Игорь Губерман - Гарики из Атлантиды. Пожилые записки
Все это так очевидно, что вернемся лучше к семантике, мудрой и глубокой науке о значении и смысле слова, тайной связи и неявной перекличке звука и содержания, духа и плоти языка. И не забудем, кстати, что язык в его другом значении (что неслучайно) — наш орган вкуса, то есть наслаждения, об этом глупо забывать.
Семантическая кухня, восстанавливая связи между смыслом и вкусом, позволяет нам во время еды ощутить себя в слитном и экстатическом духовном единстве с мировой культурой не зря прошедших тысячелетий. В случае удачи может быть достигнут контакт и с Абсолютным Духом, который тоже насладится нашей пищей благодаря осмысленности наших ощущений.
Поглощать еду, не услаждая разум, — это то же самое, что молиться без души. Это не только бесполезно, но и грешно. И очень неслучайно, что постность и пресность, сухость и остылость неразрывно связаны для слышащего уха с ханжеством и лицемерием.

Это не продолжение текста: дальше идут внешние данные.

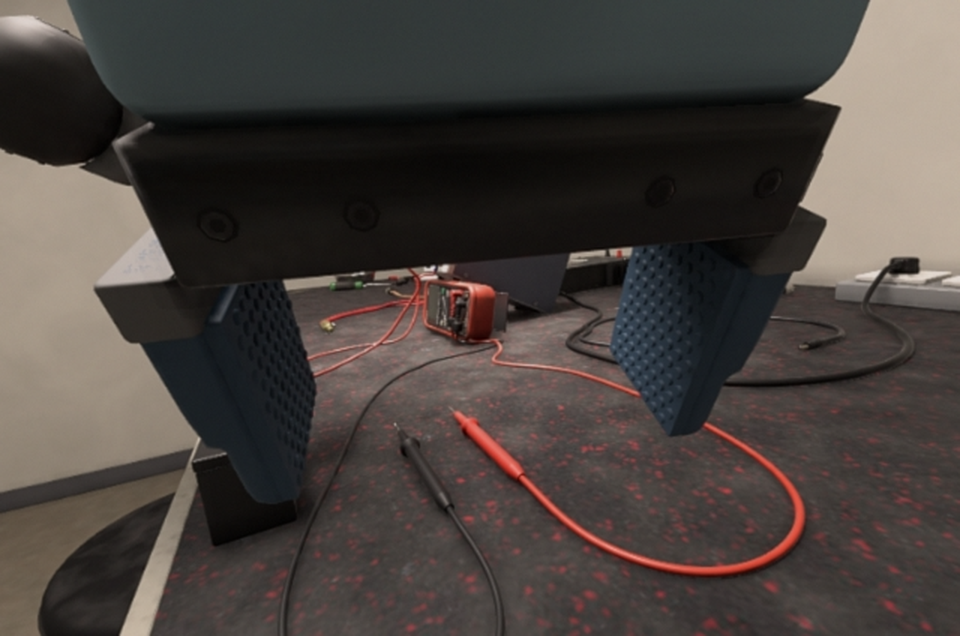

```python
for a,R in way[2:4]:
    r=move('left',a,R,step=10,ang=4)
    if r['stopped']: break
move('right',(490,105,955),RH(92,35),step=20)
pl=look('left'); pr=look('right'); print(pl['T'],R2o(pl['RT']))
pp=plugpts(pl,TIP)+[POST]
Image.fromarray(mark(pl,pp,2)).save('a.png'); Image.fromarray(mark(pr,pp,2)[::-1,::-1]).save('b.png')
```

Ведь именно еда — осмысленная и значимая — дает общению людей ту высоту и роскошь, о которой пылко говорил покойный Антуан де Сент-Экзюпери. Достойный человек — это вовсе не пустой чревоугодник, а гурман-семантик, умеющий свести парящий дух на его место за пиршественным столом.
Состав еды незримо связан с разговорами, которые ведутся. Так, например, за пищей грубой и простой (с обильным возлиянием) уместен разговор крестьянский: о погоде, видах на ближайший урожай (неважно, что никто из собеседников не сеет ничего и не сажает), о трудностях с продажей книг и живописи, о непостижимой для ума, но несомненной связи женского характера и зада. О таинственном последнем феномене мы с Сашей даже хотели написать целую книгу — «Зад и характер», но оставили затею, так как не пришли к единому мнению, что в этой зависимости первично, а что — вторично. Ибо что от чего зависит — загадка еще более жгучая, чем наличие самой этой связи. Мы оставили проблему для последующего поколения исследователей.
Пора, пора заканчивать мое ветвистое повествование. А к людям как ты вообще относишься? — может спросить меня какой-нибудь настырный человек.
Я хорошо к ним отношусь, отвечу я. Особенно когда я вижу только тех, кого хочу. Но я и остальных не осуждаю. И ни о ком стараюсь плохо не сказать — потом противно самому. Я в этом смысле — верный ученик моей любимой тещи. Когда слышит она о каком-нибудь мерзавце, прохиндее и подонке, о поступках и удачах его слышит, и о том, как он выбился то здесь, то там в хозяева жизни, она ни слова осуждения о нем не говорит. А произносит с жалостью, сочувствием и пониманием:
— Ах, люди, люди, — говорит она, — все вы, как хуй на блюде.